How do I adapt a pretrained EEG model to a new task?

Estimated reading time:8 minutes

A pretrained EEG encoder packs hundreds of hours of recordings into a weight matrix. Paying the pretraining cost a second time is wasteful, training from scratch wastes the encoder. The decision in between is the fine-tuning regime: which slice of the network learns on the new task, and which slice stays pinned. This tutorial wires three regimes against a leakage-safe cross-subject split and reports per-epoch validation curves, final accuracy, and trainable parameter cost on one figure. The data come through a synthetic pretrain/target pair sized to mirror an OpenNeuro recording cataloged on NEMAR (Delorme et al. 2022, doi:10.1038/s41597-022-01795-4); the recipe transfers to any EEGDash windowed dataset by swapping synth_windows for an EEGDashDataset query. The three regimes: from-scratch (no pretrain weights, whole network trains), linear-probe (pretrained encoder frozen; only the head receives gradients; Banville et al. 2021, doi:10.1088/1741-2552/abca18), and full-finetune (encoder loaded, head reset, every parameter trains; Defossez et al. 2023, doi:10.1038/s42256-023-00714-5). The deliverable is a 3-panel figure plus a JSON line recording which regime won. So which one wins?

Learning objectives

• Train a small Braindecode encoder on a synthetic source task and save its weights.

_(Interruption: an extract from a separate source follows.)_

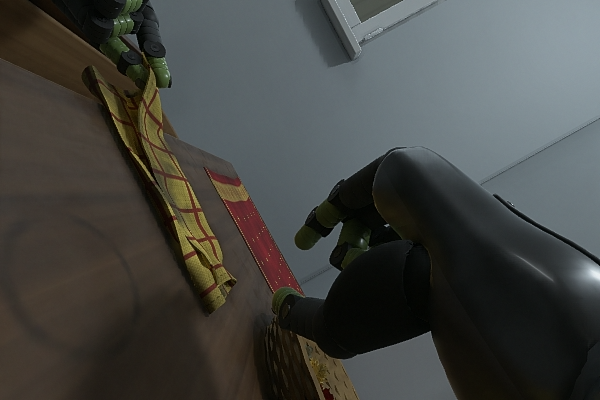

• Build a leakage-safe cross-subject split with assert_no_leakage.

• Configure three fine-tuning regimes and verify frozen + trainable == total.

• Compare regimes with torch.optim.AdamW across seeds and read the 3-panel figure.

Requirements

• Estimated time: ~60 s on CPU, ~15 s on GPU.

• Data downloaded: 0 MB (synthetic windows; deterministic seed).

• Prerequisites: Pretrain on resting-state, fine-tune on contrast-change detection (encoder snapshot), /auto_examples/tutorials/10_core_workflow/plot_11_leakage_safe_split (cross-subject split).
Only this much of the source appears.